Как перед этой «девицей» стали танцевать, особенно Шемшелевич! Для нее были нарушены все правила санаторской жизни. Прежде всего ей освободили отдельное помещение, «уплотнив» живших здесь больных в другие палаты. Секретарша могла спать, сколько ей угодно — никто не решался ее будить, когда звали к столу. Она даже имела право кушать у себя в комнате, не пользуясь табльдотом[203]
.Секретарша сначала держала себя недоступной и с другими не зналась. Потом естественно стала скучать и начала заговаривать с другими дамами из числа больных. Надо сознаться, что эти последние не соблюдали достоинства и охотно реагировали на оказываемую им честь…
В общем коммунистическая среда понемногу ввела в санаторий легкость нравов. Но эта последняя легко перенималась и русскими. В мое время доходило, например, до того, что один еврей стал ходить по ночам к любовнице, жене русского офицера, в общую дамскую палату. Другие дамы мне говорили, что им ничего не остается, как натягивать на голову одеяла…

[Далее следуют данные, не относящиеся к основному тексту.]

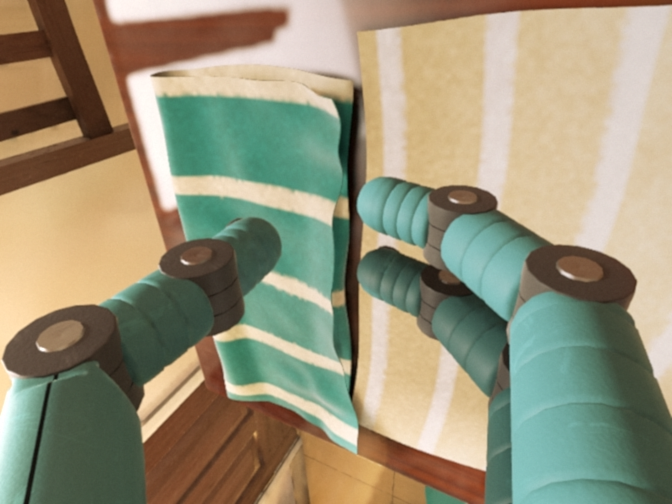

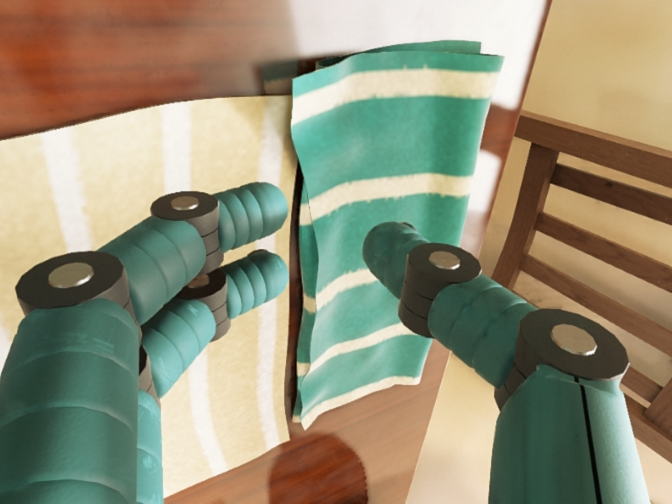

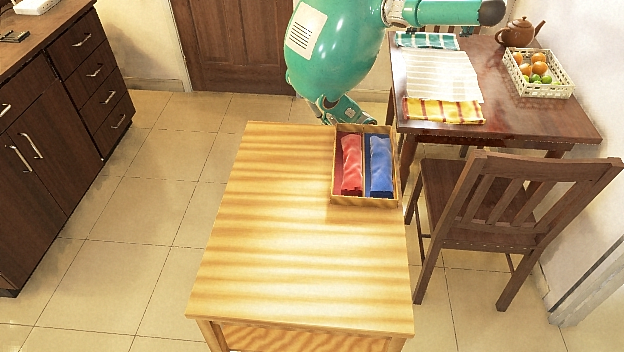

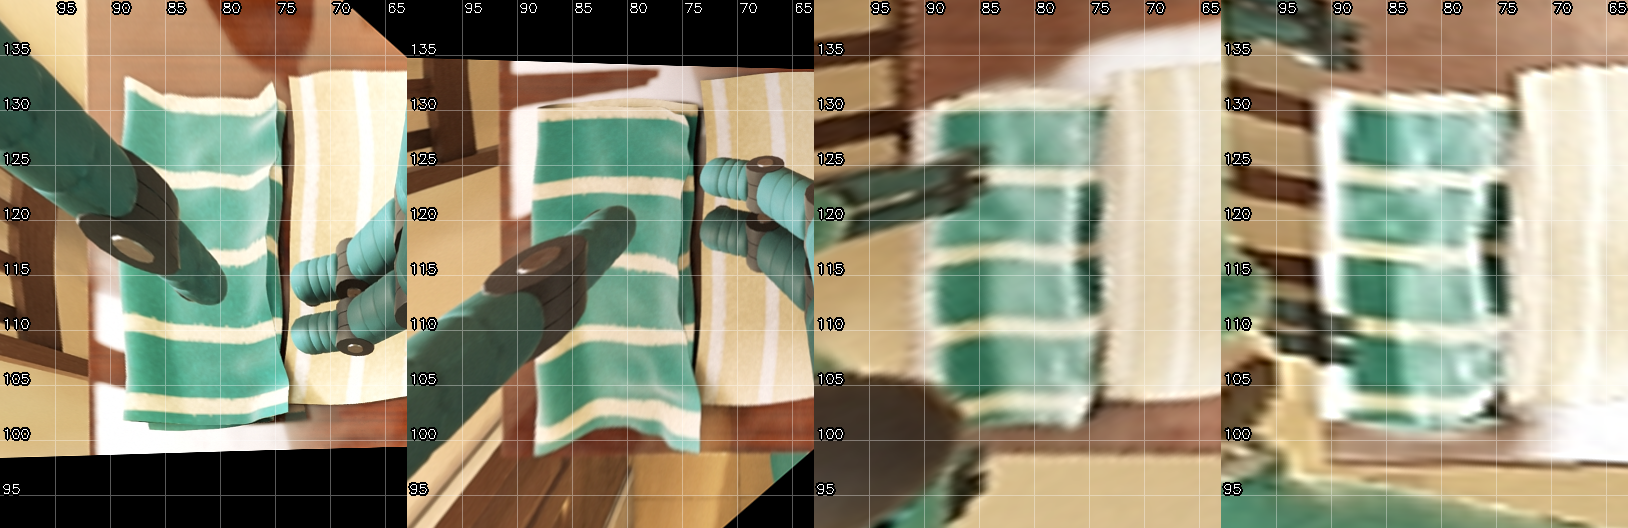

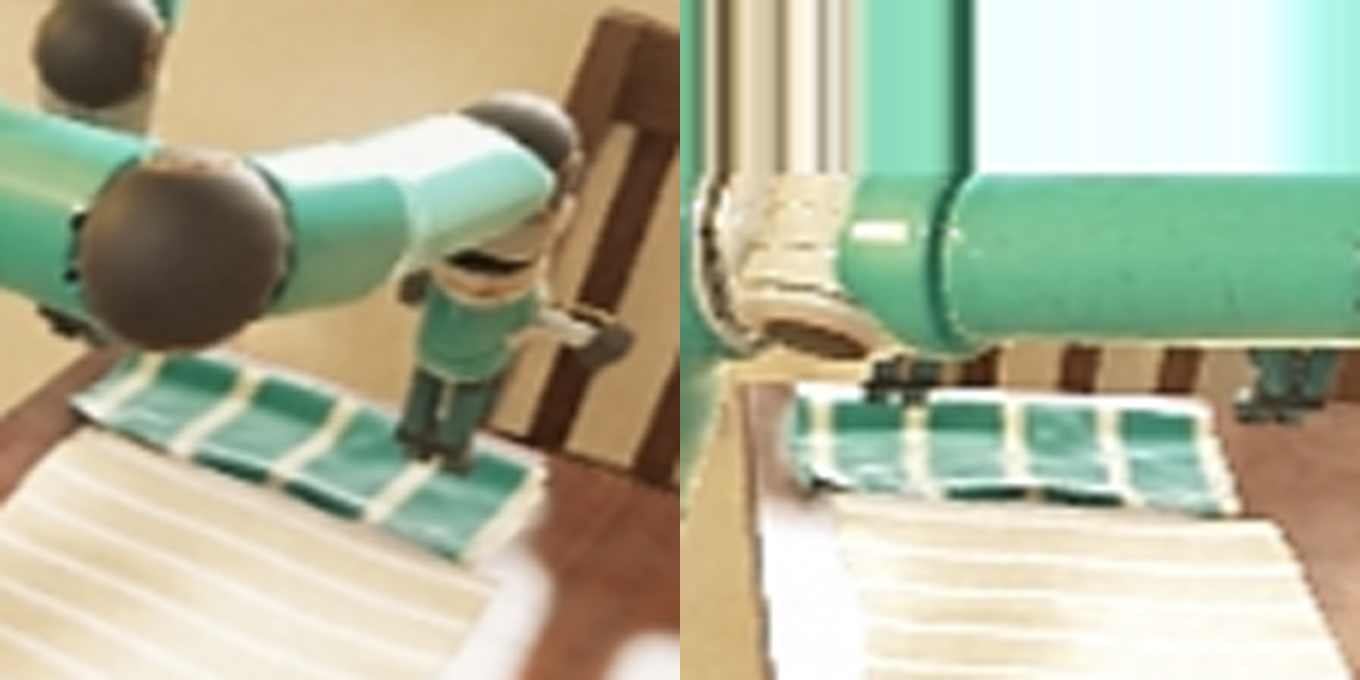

Наша здравница действовала уже три месяца, не будучи официально открытой. Поэтому в январе 1921 года заправилы решили устроить торжество открытия, с концертом и ужином.
Ожидалось начальство: Семашко с женой, члены высшего медицинского ученого совета и знакомые начальства. Заблаговременно все стало чиститься и подготовляться совсем так, как и при буржуазном строе.
Н. А. Семашко долго не появлялся, и концерт прошел без него. Но к ужину высочайшие особы пожаловали.
По моему впечатлению, низкопоклонство при коммунистах далеко превосходило все то, что бывало при старом строе. Так произошло и здесь. Среди больных было очень много своих, то есть служащих в Наркомздраве, непосредственно подчиненных Семашке. Быть может, этим и объяснялась та грандиозная овация, которой были встречены, при входе в зал, Семашко и его жена. Их встретили восторженными аплодисментами, как будто появился любимец публики — «душка тенор». Семашко шествовал с женой среди шпалеры аплодирующих, милостиво раскланиваясь по сторонам.